The Treasury Department issued a proposed rule to modify mandatory declaration requirements for certain transactions involving critical technologies. Under the rule, transactions would require a declaration if the critical technology would normally be subject to a U.S. export license. This would be a change from certain declaration requirements for the Committee on Foreign Investment in the U.S. outlined under a 2018 pilot program, which based those decisions on whether the transactions met criteria established by the North American Industry Classification System.
The Office of Information and Regulatory Affairs began an interagency review for a final rule from the Commerce Department that will implement certain export control decisions from the 2020 Australia Group meeting.

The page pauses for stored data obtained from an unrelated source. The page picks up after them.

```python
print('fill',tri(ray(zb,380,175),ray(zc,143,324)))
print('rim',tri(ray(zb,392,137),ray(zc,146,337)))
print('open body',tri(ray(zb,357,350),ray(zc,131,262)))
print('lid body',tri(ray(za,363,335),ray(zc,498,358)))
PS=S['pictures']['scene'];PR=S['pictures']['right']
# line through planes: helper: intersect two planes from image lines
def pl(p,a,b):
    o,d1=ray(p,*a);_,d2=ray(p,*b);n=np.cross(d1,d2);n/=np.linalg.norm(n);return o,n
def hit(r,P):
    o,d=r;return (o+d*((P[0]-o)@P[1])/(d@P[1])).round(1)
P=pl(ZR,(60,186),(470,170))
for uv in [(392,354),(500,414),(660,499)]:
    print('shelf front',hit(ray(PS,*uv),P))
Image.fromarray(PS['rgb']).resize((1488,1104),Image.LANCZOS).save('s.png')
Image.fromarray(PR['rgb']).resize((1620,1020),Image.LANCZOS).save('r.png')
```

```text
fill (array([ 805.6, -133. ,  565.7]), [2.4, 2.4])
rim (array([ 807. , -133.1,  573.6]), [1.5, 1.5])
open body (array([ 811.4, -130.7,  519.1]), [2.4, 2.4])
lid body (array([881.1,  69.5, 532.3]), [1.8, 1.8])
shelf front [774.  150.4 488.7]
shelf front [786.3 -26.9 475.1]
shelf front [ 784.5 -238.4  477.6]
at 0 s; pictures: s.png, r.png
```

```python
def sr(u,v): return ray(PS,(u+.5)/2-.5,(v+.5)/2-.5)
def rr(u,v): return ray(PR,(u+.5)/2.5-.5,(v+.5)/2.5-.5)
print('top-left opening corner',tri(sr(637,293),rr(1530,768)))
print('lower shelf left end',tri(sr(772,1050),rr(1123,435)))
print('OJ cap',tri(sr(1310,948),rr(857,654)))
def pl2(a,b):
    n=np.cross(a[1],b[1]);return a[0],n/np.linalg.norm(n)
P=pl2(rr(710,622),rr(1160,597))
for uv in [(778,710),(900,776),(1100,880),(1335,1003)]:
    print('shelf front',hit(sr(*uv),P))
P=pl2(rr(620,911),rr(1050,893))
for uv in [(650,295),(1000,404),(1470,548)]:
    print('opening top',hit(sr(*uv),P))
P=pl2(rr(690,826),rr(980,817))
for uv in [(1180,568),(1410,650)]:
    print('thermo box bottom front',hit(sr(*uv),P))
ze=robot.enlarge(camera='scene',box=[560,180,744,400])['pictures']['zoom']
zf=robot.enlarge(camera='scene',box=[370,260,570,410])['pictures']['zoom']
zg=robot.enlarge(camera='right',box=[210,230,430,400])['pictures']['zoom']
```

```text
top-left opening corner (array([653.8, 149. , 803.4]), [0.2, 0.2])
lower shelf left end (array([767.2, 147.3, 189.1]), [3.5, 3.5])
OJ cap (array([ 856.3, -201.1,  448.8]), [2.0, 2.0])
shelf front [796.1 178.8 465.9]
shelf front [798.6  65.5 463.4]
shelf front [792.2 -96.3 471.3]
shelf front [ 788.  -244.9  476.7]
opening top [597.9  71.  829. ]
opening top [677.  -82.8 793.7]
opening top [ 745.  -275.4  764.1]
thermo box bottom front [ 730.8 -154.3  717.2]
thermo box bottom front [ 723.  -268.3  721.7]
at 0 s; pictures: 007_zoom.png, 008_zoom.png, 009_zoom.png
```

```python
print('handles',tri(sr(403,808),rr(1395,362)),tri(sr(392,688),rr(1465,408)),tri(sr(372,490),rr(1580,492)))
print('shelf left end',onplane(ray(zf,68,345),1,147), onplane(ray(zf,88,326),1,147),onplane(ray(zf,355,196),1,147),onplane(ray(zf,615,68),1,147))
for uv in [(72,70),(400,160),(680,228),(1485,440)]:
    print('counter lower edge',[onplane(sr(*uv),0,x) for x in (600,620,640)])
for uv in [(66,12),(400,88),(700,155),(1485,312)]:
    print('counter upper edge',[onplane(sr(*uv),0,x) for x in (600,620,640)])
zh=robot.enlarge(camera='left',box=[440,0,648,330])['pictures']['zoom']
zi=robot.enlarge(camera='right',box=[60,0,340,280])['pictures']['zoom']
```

The rule, received by OIRA May 5, will add certain “rigid-walled, single-use cultivation chambers and precursor chemicals” to the Commerce Control List. The rule would also amend the Export Administration Regulations by revising biological and chemical controls on the CCL.
The Commerce Department amended its direct product rule, increasing restrictions on foreign-made chips exported to, and made by, Huawei and its affiliates, the agency said in a May 15 interim final rule. Commerce also said it does not expect to issue another temporary general license extension for the Chinese technology company after its latest 90-day renewal expires Aug. 13.
The Commerce Department’s new export restrictions on military end-users may significantly raise due diligence requirements for industry, leading to licensing delays and a burdensome vetting process for technology companies, law firms said. If Commerce's Bureau of Industry and Security does not clarify the scope of the rule to limit its impact, the rules are likely to damage the semiconductor, telecommunications and aircraft sectors, the law firms said. “This could have a detrimental impact on a broad swath of U.S. industry,” Baker McKenzie said in an April 30 blog post. “A universe of transactions triggering license requirements could significantly increase.”
The COVID-19 pandemic is causing “significant disruption” for the Wassenaar Arrangement, leading to the cancelation of at least one meeting and creating uncertainty about whether the group can remotely vote on new export controls, two Commerce Department officials said. Wassenaar was forced to cancel its April Experts Group meeting -- which normally addresses issues related to its lists of controlled items -- and is unsure if global travel restrictions will force cancellations of future meetings in June and its annual plenary session in December.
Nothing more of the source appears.